The Police and State Security detected 1,644 undeclared calves and 4,463 “disappeared” animals
14ymedio, Havana, 10 August 2024 — The official press spared no detail this Saturday to describe, with the tone of a detective novel and warnings from the Ministry of the Interior, the situation of theft and slaughter of livestock in Santiago de Cuba. After numerous raids, it was discovered that in the province there are 1,644 calves whose births were not declared, 818 illegal sales of cows, 200 unmarked, 719 animals killed without notifying the authorities and 4,463 “disappeared,” whose owners did not report the loss.
The Police have released – literally – their dogs in the pastures of Santiago so that they can find the remains of slaughtered cows, and they have opened files on the farmers who violated the law, to fine them or impose any “other accessory sanction” that corresponds. In total, the authorities say that the province has 110,448 animals, whose owners have their papers in order.
Sierra Maestra interviewed an anonymous farmer – he did not want to reveal his name “for fear of becoming an enemy with some of my acquaintances” – who shed light for the agents on the most common method of Santiago farmers and their complicit “clients”: “You introduce yourself to them with a sack of pesos, and they will let you sacrifice a cow from their herd, making it look like a theft of which they had no knowledge. There are not just a few who are in that business. Here everyone has to take care of their own and is responsible for what they have.”
The police have released their dogs in the pastures of Santiago so that they can find the remains of slaughtered cows
The Ministry of the Interior wasted no time. Invoking article 410.1 of the Criminal Code – on theft – and other similar laws, the agents said that “some farmers want greater speed on the part of the agencies and their effective cooperation to catch those responsible,” and have begun several investigations on their own.
The police computers – says Sierra Maestra – began by registering the “narration” of each farmer, and immediately, “the operational guard acted.” Insisting on the efficiency that, in the opinion of the newspaper, the agents showed, the text describes that the head of each sector, the Criminalistics experts and the detectives of the Technical and Investigative Directorate were added to each case. They searched for “fingerprints, the smell of burnt palm trees, footwear and textile fibers,” and they found “possible suspects.”
In difficult cases, they used dogs, “to follow the traces of those involved” and any other evidence of slaughter on the ground. They even used – underlines Sierra Maestra – agents of State Security.
Such a deployment was necessary, the newspaper alleges, because of the economic situation that the Island is experiencing, which elevates all minor theft to the level of a major crime. It is a “national exercise” prioritized by the Government, they say, over the 16,689 ranchers in the province, visited one by one since last March.
“Since the first months of the year, the Provincial Prosecutor’s Office, in general, declared to this media that an increase in events had been generated against livestock in the territory,” says the newspaper. “There have been a high number of breaches of the provisions of the Livestock Promotion Law.”

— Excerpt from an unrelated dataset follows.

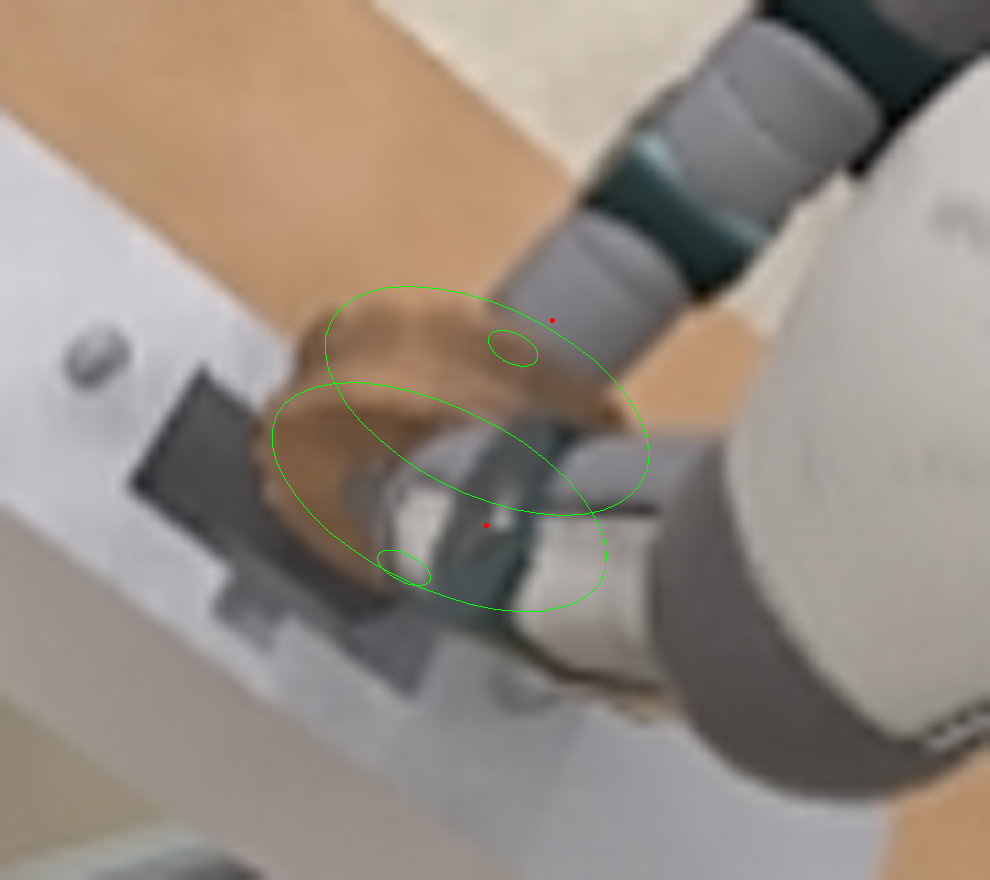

There were “unreceptive attitudes” and “doubts about the seriousness of the task,” admits Sierra Maestra when describing that many farmers refused to collaborate with the investigation. They were punished with 496 fines that collected seven million pesos. About 787 farmers will be “analyzed” by Agriculture in the province, and another 246 received accusations for “breach of the duty to report.”
The lesson: “Respect and comply, and there will be no measures,” an Agriculture official interviewed by the newspaper says clearly.
Several farmers refused to collaborate with the investigation in which even State Security agents participated
To illustrate the moral, Sierra Maestra describes the life of the one who, in his opinion, is the perfect farmer: Hermis Isaac Ferrer, of the Gustavo Moll Credit and Services Cooperative, located in the municipality of San Luis. Ferrer “does wonders” on his Nueva Arena estate and shows that “when you want, you can” be legal.
Ferrer has organized a group of guards whom he calls the “farmer patrol,” to whom the cooperative “provided telephones to communicate in the event of any problem, fact or suspicion.” Predictably, the guards are armed with machetes, but this is not said by Ferrer, who says that when the “patrollers” detect a crime, they call the head of the sector.
But no one is perfect. “In the month of July, as part of the national livestock exercise, several cases were identified for lack of animals, or for not having enough protection for them, which facilitates their theft,” Ferrer confessed.
The farmer is also described as a charitable soul of the area: “He delivers milk to Public Health, in the nursing home, to mothers and the hospital. The big cattle are interspersed, with 10 breeders, six small females and two bulls, in addition to their horses. They collaborate with the neighbors and vice versa, and together they send productions to the market and the fairs.”
This is Ferrer’s “paradise,” concludes Sierra Maestra, free from the “lack of control and negligence” that characterize the province. His slogan, which has the obvious sympathies of the Police, is that “nothing escapes from those who watch.”